Have you ever bitten into a microwave burrito, and the first bite is scalding hot, whereas the second bite is still frozen? If you’ve experienced this, then you know that microwaves have hot and cold spots, which is why they usually have a rotating tray to ensure that your food is evening cooked. In this activity, you’ll use marshmallows to map out where the hot and cold spots are in your microwave. Get ready to heat things up!
This activity is not appropriate for use as a science fair project. Good science fair projects have a stronger focus on controlling variables, taking accurate measurements, and analyzing data. To find a science fair project that is just right for you, browse our library of over 1,200 Science Fair Project Ideas or use the Topic Selection Wizard to get a personalized project recommendation.
You probably use your kitchen microwave oven so often, you don’t even think about how it works, or why it can heat your food up so quickly. Despite being an everyday kitchen appliance, microwave ovens are fairly sophisticated pieces of scientific equipment!
Although they’re easy to take for granted, for this activity it’s important to understand the basics of how microwave ovens heat your food.
Microwave ovens convert electrical energy (coming from the wall outlet) into very small radio waves. Because these radio waves are so small, we call them microwaves! Microwaves travel at the speed of light (186,000 miles/second), and carry a huge amount of energy, enough to damage living tissue. This is why you can’t (and should never try to) operate a microwave oven with the door open – the door prevents the microwaves from escaping.
When you turn on your microwave oven, you’re actually turning on a microwave generator called a magnetron. The magnetron takes the electrical energy from your wall socket and turns it into small, powerful radio waves (microwaves). These microwaves enter the food compartment of the microwave oven, where they bounce back and forth off the walls. However, the microwaves stop bouncing when they hit food. Instead of being reflected, the microwaves penetrate the food, causing the food molecules to vibrate. The vibrating food molecules collide with each other, causing more vibrations. With these vibrations, the temperature of the food increases, and the more the molecules vibrate, the hotter the food becomes.

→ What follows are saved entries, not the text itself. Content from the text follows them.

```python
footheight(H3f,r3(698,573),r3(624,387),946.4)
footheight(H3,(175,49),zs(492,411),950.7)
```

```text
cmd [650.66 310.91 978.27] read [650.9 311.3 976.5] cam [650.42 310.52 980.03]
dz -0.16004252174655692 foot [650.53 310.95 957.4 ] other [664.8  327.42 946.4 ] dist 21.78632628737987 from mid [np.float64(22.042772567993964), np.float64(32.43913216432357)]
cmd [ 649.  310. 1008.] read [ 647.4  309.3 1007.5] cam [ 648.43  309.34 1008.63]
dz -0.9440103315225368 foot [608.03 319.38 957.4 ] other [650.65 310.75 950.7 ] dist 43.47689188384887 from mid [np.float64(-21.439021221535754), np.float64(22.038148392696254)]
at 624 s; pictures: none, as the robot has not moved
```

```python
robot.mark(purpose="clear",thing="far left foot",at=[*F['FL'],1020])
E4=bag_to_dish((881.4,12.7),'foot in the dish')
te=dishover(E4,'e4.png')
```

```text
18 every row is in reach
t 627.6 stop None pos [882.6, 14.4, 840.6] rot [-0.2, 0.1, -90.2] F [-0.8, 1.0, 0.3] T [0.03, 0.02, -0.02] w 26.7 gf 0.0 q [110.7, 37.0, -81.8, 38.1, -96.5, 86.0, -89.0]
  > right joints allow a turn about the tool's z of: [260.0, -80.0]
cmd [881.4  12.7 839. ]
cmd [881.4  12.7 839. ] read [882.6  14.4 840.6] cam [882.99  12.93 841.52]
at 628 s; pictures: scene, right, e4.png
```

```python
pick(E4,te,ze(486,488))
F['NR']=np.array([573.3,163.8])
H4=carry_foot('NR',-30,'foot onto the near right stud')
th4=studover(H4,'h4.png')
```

However, you have probably noticed that microwave ovens don’t always heat your food evenly. This is because microwaves are waves, and just like light, sound and even ocean waves, they have ‘peaks’ and ‘valleys’. Microwaves carry the most energy at their peaks and valleys, and very little energy at the transition point. As these waves travel across your microwave oven, they hit the food at different points in their wave cycle. Therefore, after cooking a burrito in your microwave oven, your first bite might be boiling hot and the next bite still frozen.
In this activity we’re going to map the ‘peaks’ and ‘valleys’ of the microwaves traveling through your microwave oven, and observe how your oven’s rotating tray helps your food cook more evenly.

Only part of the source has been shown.